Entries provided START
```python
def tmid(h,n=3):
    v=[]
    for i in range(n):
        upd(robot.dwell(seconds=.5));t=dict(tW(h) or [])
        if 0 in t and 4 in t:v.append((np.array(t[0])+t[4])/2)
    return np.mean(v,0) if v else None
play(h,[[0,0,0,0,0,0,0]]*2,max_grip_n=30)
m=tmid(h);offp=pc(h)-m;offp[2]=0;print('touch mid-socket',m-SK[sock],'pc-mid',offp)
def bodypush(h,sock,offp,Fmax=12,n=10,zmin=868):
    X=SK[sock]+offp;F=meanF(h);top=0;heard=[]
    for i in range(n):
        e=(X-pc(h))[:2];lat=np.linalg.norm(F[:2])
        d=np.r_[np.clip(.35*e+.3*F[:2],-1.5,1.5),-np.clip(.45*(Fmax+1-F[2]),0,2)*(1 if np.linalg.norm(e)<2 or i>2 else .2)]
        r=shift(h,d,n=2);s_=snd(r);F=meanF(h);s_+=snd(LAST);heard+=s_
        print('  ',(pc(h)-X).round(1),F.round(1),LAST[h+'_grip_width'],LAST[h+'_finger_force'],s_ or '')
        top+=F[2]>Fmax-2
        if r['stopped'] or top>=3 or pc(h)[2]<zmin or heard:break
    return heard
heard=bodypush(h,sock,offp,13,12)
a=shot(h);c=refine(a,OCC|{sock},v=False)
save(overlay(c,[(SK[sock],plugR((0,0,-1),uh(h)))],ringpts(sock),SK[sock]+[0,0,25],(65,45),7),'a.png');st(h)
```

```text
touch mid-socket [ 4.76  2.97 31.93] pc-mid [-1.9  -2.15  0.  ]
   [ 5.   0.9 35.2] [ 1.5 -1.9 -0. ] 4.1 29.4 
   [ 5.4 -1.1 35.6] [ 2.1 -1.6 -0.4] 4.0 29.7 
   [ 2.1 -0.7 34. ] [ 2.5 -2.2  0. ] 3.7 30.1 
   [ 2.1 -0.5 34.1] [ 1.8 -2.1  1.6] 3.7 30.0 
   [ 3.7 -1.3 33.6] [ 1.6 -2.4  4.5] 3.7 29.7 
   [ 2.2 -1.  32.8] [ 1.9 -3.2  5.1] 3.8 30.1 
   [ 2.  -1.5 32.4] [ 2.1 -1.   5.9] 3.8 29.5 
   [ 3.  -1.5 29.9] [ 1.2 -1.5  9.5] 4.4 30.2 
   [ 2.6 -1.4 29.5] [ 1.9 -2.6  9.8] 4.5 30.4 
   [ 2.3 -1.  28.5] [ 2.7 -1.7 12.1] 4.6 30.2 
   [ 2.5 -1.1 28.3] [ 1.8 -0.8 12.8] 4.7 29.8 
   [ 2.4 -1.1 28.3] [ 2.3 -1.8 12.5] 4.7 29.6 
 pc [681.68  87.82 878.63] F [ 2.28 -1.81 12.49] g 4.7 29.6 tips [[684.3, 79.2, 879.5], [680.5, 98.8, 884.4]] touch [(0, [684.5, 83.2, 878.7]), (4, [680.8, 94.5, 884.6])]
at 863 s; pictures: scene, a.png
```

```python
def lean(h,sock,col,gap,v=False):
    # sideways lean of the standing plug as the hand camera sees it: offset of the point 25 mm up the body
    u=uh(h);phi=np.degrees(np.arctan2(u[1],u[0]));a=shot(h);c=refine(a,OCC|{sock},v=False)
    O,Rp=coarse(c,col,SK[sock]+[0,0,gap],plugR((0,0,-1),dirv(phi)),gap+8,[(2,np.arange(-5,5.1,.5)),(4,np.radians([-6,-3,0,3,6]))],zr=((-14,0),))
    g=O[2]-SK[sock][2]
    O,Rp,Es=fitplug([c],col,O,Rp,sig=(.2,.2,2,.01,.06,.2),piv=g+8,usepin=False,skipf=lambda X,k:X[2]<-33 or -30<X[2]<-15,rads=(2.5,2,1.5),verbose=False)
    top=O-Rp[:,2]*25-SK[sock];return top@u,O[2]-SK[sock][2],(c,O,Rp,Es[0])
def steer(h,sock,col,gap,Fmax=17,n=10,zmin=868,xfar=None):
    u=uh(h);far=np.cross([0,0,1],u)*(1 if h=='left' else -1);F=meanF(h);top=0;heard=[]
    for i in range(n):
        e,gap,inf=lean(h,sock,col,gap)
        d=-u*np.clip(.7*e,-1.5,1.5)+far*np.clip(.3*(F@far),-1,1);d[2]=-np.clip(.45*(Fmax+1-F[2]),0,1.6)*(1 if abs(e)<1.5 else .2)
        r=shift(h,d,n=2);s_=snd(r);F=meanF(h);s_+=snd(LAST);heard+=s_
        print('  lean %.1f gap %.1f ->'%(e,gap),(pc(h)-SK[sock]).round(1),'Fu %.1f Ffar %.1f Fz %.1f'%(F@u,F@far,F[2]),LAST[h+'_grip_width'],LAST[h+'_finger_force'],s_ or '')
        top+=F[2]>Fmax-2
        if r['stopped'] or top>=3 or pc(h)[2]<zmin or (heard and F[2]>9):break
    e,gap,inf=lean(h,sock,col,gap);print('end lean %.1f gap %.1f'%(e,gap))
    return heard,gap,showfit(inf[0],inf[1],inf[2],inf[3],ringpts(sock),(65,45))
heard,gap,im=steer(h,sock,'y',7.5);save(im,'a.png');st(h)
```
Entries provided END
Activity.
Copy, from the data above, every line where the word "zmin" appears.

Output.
def bodypush(h,sock,offp,Fmax=12,n=10,zmin=868):
        if r['stopped'] or top>=3 or pc(h)[2]<zmin or heard:break
def steer(h,sock,col,gap,Fmax=17,n=10,zmin=868,xfar=None):
        if r['stopped'] or top>=3 or pc(h)[2]<zmin or (heard and F[2]>9):break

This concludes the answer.